Depuis septembre 2002, à l’issue d’un coup d’État manqué contre le président Gbagbo, la Côte-d’Ivoire est coupée en deux, la partie nord étant contrôlée par la rébellion des Forces nouvelles, et celle du sud par le gouvernement de Gbagbo. L’accord de Ouagadougou règle les questions décisives des élections, de l’armée et du gouvernement, et marque une évolution radicale de la situation.
Il prévoit la préparation d’élections libres et transparentes, ce qui nécessite l’identification des Ivoiriens par la mise en place d’audiences foraines (hors des murs d’un palais de justice) qui permettront la délivrance de cartes nationales d’identité, et donc la possibilité de s’inscrire sur les listes électorales. L’accord prévoit la fusion de l’armée ivoirienne avec l’armée des Forces nouvelles et la mise en place d’un gouvernement de transition accompagné de la création d’un cadre permanent de concertation ouvert aux deux principaux partis politiques, celui de l’ancien chef de l’État, Konan Bédié, et celui de l’ancien Premier ministre Alassane Ouattara. L’accord vise à la réunification du pays par le démantèlement de la « zone de confiance », entre le nord et le sud, occupée par les forces de l’ONU et les 4 000 soldats français de l’opération « Licorne ».
Quelques jours après la signature de l’accord, le dirigeant de la rébellion, Guillaume Soro, a été nommé Premier ministre. Beaucoup estiment que cet accord va perdurer car il a été proposé par le président Gbagbo. Il met fin à une situation complètement bloquée, où aucune des deux parties ne pouvait prendre l’avantage. Ce traité, contrairement à ceux de Linas-Marcoussis, d’Accra ou de Pretoria, et aux deux résolutions de l’ONU, a l’avantage d’être le fruit d’un accord direct entre Ivoiriens, soulignant que ce sont les Ivoiriens eux-mêmes qui ont été capables de régler la crise. Ainsi la France a-t-elle été mise hors-jeu pour le règlement du conflit. Il est d’ailleurs frappant de constater que l’Union africaine et l’ONU ont rapidement émis des communiqués de félicitation alors que la France est restée muette, se contentant, par la voix de la ministre déléguée à la Coopération, Brigitte Girardin, de se satisfaire de cet accord lors de différentes interviews dans les médias.
Gbagbo sort bénéficiaire de cet accord. Il apparaît comme le promoteur de la paix, le garant de l’indépendance nationale, et il marginalise ses deux principaux rivaux politiques, Bédié et Ouattara. De plus, Guillaume Soro, son nouveau Premier ministre, âgé de 34 ans, ne pourra se présenter à l’élection présidentielle car il n’a pas les quarante ans requis par l’article 35 de la Constitution.

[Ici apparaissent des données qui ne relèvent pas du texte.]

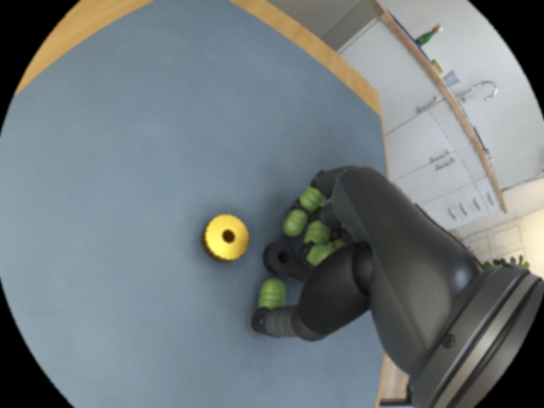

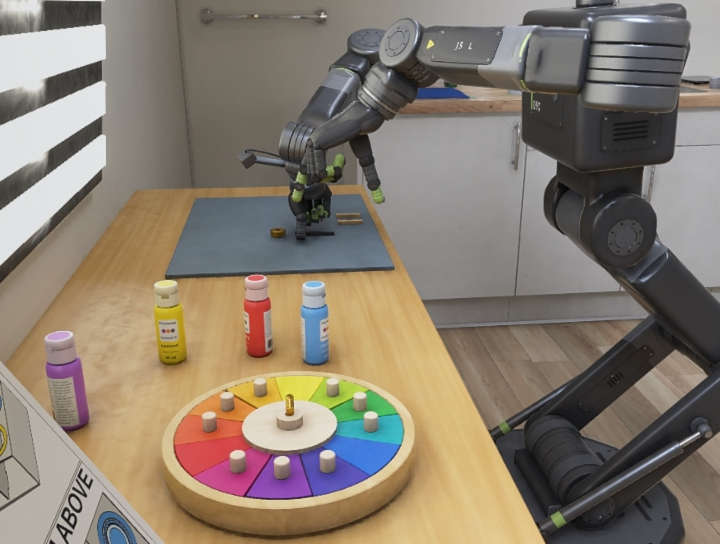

L’accord représente un soulagement pour les populations qui ont vu leurs conditions de vie se dégrader, avec des services publics inexistants au Nord et inefficients au Sud. C’est aussi l’espoir de revenir à un minimum d’État de droit. L’état de guerre permanent dans lequel vit le pays depuis cinq ans a, en effet, autorisé l’arbitraire des groupes armés sur les populations, allant du simple racket aux exécutions par des escadrons de la mort proches du pouvoir. Amnesty International dénonce dans un mémorandum les violences sexuelles exercées contre les femmes par toutes les parties armées, côté gouvernemental ou côté Forces nouvelles : « L’ampleur des viols et des violences sexuelles commis au cours du conflit armé en Côte d’Ivoire a été largement sous-estimée. Un grand nombre de femmes ont été violées par plusieurs combattants ; beaucoup ont été enlevées et réduites à l’esclavage sexuel. Ces viols ont souvent été accompagnés de coups ou de torture (y compris des tortures de nature sexuelle). Des viols ont été commis en public et devant des parents de la victime, notamment des enfants en bas âge. Certaines femmes ont été violées près des cadavres de membres de leur famille. »
Si les accords de Ouagadougou créent une nouvelle situation dans le pays, ils ne règlent pour autant pas les problèmes de fond, notamment la question foncière. Les différentes politiques d’ajustement structurel et de privatisation de l’économie ivoirienne menées au cours des années 1990 ont précipité le pays dans une crise sans précédent. Simultanément, tous les dirigeants politiques ont tenu, à un moment ou à un autre, des discours xénophobes et ethnicistes conduisant au déchirement du pays. En Côte-d’Ivoire, comme ailleurs, politique libérale et démagogie sur l’identité nationale mènent les peuples à la catastrophe.